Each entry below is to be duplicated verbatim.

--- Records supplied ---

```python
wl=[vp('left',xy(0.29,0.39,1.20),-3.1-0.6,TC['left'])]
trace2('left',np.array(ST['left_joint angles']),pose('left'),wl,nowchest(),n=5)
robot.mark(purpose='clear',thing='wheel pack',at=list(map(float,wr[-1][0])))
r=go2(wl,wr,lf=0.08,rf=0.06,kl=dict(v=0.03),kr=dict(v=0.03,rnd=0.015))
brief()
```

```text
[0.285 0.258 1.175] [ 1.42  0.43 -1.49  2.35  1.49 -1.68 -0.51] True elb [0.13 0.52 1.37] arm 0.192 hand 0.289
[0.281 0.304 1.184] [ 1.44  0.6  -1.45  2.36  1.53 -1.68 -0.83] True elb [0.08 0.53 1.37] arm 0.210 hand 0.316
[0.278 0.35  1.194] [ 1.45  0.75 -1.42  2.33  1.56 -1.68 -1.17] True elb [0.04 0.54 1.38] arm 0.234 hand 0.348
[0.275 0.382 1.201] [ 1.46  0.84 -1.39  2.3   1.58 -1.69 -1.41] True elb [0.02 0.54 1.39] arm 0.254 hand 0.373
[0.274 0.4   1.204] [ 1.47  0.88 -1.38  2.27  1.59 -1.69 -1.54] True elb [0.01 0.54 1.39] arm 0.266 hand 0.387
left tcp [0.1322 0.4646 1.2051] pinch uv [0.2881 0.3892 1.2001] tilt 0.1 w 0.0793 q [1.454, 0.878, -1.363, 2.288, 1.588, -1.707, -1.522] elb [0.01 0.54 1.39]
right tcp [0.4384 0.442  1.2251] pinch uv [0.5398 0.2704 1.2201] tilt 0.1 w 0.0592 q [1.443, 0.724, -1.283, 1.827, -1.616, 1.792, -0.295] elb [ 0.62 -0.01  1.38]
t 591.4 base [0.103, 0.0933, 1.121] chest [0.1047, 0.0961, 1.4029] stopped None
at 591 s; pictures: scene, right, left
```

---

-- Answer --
```python
wl=[vp('left',xy(0.29,0.39,1.20),-3.1-0.6,TC['left'])]
trace2('left',np.array(ST['left_joint angles']),pose('left'),wl,nowchest(),n=5)
robot.mark(purpose='clear',thing='wheel pack',at=list(map(float,wr[-1][0])))
r=go2(wl,wr,lf=0.08,rf=0.06,kl=dict(v=0.03),kr=dict(v=0.03,rnd=0.015))
brief()
```

```text
[0.285 0.258 1.175] [ 1.42  0.43 -1.49  2.35  1.49 -1.68 -0.51] True elb [0.13 0.52 1.37] arm 0.192 hand 0.289
[0.281 0.304 1.184] [ 1.44  0.6  -1.45  2.36  1.53 -1.68 -0.83] True elb [0.08 0.53 1.37] arm 0.210 hand 0.316
[0.278 0.35  1.194] [ 1.45  0.75 -1.42  2.33  1.56 -1.68 -1.17] True elb [0.04 0.54 1.38] arm 0.234 hand 0.348
[0.275 0.382 1.201] [ 1.46  0.84 -1.39  2.3   1.58 -1.69 -1.41] True elb [0.02 0.54 1.39] arm 0.254 hand 0.373
[0.274 0.4   1.204] [ 1.47  0.88 -1.38  2.27  1.59 -1.69 -1.54] True elb [0.01 0.54 1.39] arm 0.266 hand 0.387
left tcp [0.1322 0.4646 1.2051] pinch uv [0.2881 0.3892 1.2001] tilt 0.1 w 0.0793 q [1.454, 0.878, -1.363, 2.288, 1.588, -1.707, -1.522] elb [0.01 0.54 1.39]
right tcp [0.4384 0.442  1.2251] pinch uv [0.5398 0.2704 1.2201] tilt 0.1 w 0.0592 q [1.443, 0.724, -1.283, 1.827, -1.616, 1.792, -0.295] elb [ 0.62 -0.01  1.38]
t 591.4 base [0.103, 0.0933, 1.121] chest [0.1047, 0.0961, 1.4029] stopped None
at 591 s; pictures: scene, right, left
```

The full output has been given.